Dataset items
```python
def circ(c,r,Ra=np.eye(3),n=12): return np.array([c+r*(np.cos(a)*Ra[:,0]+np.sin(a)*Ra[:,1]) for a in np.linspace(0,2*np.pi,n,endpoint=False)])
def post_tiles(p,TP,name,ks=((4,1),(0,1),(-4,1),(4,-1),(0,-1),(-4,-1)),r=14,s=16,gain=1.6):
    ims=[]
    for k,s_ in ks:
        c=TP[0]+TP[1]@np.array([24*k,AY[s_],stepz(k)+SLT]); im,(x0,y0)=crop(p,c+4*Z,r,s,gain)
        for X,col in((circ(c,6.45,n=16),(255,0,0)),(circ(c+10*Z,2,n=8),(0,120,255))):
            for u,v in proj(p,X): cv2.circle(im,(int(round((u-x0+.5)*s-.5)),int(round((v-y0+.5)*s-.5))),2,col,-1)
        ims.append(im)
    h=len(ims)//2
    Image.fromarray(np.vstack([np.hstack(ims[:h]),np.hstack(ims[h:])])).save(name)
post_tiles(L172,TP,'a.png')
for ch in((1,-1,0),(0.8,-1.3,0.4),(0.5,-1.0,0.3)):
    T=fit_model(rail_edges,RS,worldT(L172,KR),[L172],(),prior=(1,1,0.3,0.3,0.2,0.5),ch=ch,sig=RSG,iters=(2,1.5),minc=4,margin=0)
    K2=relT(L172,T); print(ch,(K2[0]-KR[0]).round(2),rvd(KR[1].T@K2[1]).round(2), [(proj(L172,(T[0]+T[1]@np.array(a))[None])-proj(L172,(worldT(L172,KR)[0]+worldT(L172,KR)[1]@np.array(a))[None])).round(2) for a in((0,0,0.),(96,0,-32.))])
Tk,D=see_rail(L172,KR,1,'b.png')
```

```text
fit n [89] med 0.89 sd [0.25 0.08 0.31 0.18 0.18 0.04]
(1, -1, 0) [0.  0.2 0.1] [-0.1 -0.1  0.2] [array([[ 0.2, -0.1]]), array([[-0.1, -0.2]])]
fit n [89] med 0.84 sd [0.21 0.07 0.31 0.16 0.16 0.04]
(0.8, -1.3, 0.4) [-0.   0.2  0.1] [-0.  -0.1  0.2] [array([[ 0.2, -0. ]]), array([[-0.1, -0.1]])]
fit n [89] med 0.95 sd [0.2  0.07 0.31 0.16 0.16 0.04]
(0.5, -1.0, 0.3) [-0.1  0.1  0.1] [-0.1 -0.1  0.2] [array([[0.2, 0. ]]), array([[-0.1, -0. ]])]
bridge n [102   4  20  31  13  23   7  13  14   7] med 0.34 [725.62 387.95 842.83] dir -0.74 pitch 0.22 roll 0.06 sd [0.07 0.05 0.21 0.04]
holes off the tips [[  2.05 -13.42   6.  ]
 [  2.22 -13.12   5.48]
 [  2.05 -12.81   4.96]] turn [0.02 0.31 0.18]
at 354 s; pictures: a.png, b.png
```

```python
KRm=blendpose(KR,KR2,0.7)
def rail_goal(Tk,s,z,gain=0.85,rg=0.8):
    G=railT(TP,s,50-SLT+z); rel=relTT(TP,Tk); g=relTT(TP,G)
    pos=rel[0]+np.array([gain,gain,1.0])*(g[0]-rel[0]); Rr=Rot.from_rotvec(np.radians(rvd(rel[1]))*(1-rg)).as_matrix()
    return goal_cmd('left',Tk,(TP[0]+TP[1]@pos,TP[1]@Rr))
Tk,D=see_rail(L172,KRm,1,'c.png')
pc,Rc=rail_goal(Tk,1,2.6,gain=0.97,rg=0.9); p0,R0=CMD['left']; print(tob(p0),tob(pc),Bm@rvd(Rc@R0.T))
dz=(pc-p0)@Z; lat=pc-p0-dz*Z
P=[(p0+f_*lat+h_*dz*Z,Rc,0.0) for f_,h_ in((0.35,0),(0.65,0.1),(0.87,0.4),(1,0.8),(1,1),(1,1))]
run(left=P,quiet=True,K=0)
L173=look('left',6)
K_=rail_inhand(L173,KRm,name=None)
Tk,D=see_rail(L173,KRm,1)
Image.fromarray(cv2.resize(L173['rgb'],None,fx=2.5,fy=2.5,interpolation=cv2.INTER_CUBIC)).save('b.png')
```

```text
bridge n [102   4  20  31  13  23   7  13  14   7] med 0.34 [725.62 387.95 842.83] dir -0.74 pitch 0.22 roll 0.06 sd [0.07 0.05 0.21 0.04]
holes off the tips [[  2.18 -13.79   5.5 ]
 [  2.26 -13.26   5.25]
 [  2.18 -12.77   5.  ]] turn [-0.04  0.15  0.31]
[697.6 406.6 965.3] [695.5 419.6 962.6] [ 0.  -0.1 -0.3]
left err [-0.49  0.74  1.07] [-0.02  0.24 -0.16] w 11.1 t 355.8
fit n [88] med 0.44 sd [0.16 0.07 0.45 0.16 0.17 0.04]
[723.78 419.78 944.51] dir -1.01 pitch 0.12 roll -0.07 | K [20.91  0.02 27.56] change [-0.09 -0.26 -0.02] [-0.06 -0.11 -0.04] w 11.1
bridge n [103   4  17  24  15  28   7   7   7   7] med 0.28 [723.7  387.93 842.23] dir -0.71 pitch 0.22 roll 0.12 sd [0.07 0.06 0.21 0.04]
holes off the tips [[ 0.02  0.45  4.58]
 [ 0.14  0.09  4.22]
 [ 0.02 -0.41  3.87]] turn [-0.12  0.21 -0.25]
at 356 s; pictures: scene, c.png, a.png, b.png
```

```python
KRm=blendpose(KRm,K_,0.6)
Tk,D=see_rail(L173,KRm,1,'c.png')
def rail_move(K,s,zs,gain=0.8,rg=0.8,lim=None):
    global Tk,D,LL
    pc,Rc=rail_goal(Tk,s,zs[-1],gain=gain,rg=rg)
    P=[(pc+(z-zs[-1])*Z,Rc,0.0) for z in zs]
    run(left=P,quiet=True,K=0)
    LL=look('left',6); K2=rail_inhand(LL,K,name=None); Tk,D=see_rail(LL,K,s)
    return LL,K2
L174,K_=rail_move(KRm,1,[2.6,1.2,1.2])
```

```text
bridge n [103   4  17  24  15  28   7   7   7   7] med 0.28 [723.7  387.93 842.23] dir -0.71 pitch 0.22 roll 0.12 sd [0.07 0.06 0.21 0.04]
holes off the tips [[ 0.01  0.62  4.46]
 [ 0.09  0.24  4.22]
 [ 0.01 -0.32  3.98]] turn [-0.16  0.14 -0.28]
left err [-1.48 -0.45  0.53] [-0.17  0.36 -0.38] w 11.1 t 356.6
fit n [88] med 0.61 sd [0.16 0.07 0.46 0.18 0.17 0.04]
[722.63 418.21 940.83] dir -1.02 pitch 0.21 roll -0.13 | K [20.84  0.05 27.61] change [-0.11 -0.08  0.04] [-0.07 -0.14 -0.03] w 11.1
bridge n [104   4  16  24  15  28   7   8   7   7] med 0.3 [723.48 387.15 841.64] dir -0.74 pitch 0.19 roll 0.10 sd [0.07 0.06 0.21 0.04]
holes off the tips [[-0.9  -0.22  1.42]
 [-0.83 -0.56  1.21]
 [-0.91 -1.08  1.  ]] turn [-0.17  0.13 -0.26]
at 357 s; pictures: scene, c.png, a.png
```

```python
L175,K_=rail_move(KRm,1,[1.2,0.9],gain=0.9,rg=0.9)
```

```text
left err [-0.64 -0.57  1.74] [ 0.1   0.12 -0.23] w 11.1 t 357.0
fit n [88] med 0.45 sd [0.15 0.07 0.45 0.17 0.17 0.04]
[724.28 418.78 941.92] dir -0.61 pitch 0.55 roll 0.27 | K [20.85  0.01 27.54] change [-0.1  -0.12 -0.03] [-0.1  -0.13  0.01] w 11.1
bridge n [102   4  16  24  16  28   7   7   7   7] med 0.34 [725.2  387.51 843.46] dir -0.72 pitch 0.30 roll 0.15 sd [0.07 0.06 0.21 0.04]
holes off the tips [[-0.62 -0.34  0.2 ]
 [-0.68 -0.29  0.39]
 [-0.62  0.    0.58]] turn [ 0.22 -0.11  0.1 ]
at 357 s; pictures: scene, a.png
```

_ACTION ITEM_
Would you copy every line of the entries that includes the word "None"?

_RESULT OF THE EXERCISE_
    K2=relT(L172,T); print(ch,(K2[0]-KR[0]).round(2),rvd(KR[1].T@K2[1]).round(2), [(proj(L172,(T[0]+T[1]@np.array(a))[None])-proj(L172,(worldT(L172,KR)[0]+worldT(L172,KR)[1]@np.array(a))[None])).round(2) for a in((0,0,0.),(96,0,-32.))])
K_=rail_inhand(L173,KRm,name=None)
Image.fromarray(cv2.resize(L173['rgb'],None,fx=2.5,fy=2.5,interpolation=cv2.INTER_CUBIC)).save('b.png')
def rail_move(K,s,zs,gain=0.8,rg=0.8,lim=None):
    LL=look('left',6); K2=rail_inhand(LL,K,name=None); Tk,D=see_rail(LL,K,s)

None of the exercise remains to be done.